What Is Data Science?

Posted by Andrew Rohlman on April 29, 2019

Given that data science is a relatively newer discipline (the term first referenced in 1960), there doesn’t seem to be one agreed upon answer when someone asks, “What is data science?”.  The following paragraphs aren’t an attempt to come up with the perfect answer, but they will serve in a gathering of all the pieces that make up data science and why they are important. So enjoy gaining a better grasp of this universe.

The public’s understanding of data science is engrossed with buzzwords like, “Machine Learning, Programming, Artificial Intelligence, Predictive Modeling, Visualizations, etc”. Although it is true that these are important pieces within Data Science, I think people miss the simple understanding of this field of study. Data science is not about making complicated predictive machine learning models, creating impressive data visualizations, or writing code….

It’s about using data to make an impact. Data scientists do not need to touch a machine learning algorithm, run a hypothesis test, or create stunning visuals to make an impact. If you are able to solve a problem or make an insight using a source of data, no matter the method used, you are working within the realm of data science.

It didn’t take the field of data science to be created before individuals were making an impact using data. Data science is an interdisciplinary field, which is a field made up of other fields of study. Below is a great Venn Diagram that shows in a simple way where Data Science fits as a discipline.

As you can see, all the circles were already well-established fields of work. But by combining them, you get data science. We have been using mathematics to make impacts within a business for decades. It wasn’t really until big data and the internet 2.0 became part of our every day lives that we had access to such large databases of information. The data available to businesses became so robust that we needed a way to be able to access and analyze it all efficiently. By mixing in computer science and programming, we were able to accomplish this, and data science began.
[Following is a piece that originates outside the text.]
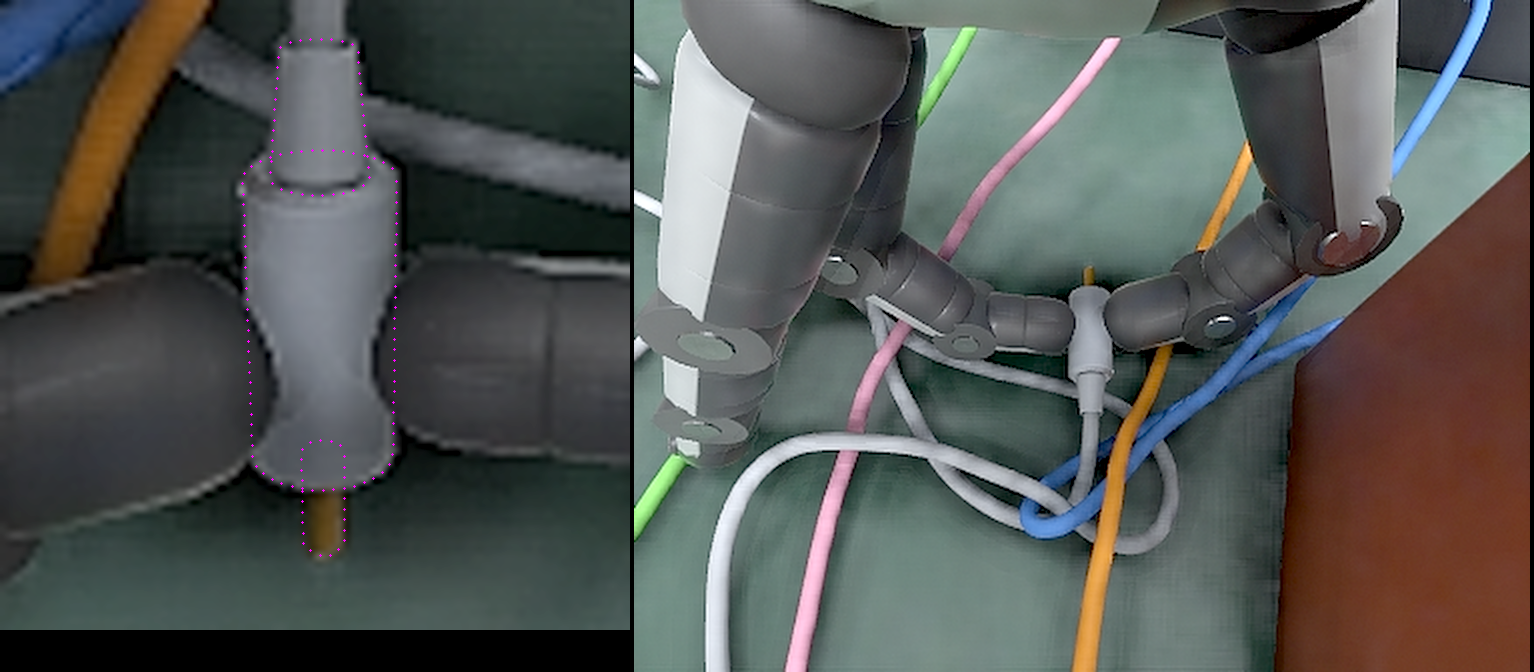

A simple formula to remember:

Domain Knowledge + Mathematics + Computer Science = Data Science

It encompasses every that has to do with data. From how we collect our data, to how we analyze the data, to how we model the data, and to how we apply our data. It is a very exciting thing to be able to play detective with a set of data and uncover insights that could make a real impact within any space of work.

Hopefully, this sheds more light conceptually into what Data Science is all about.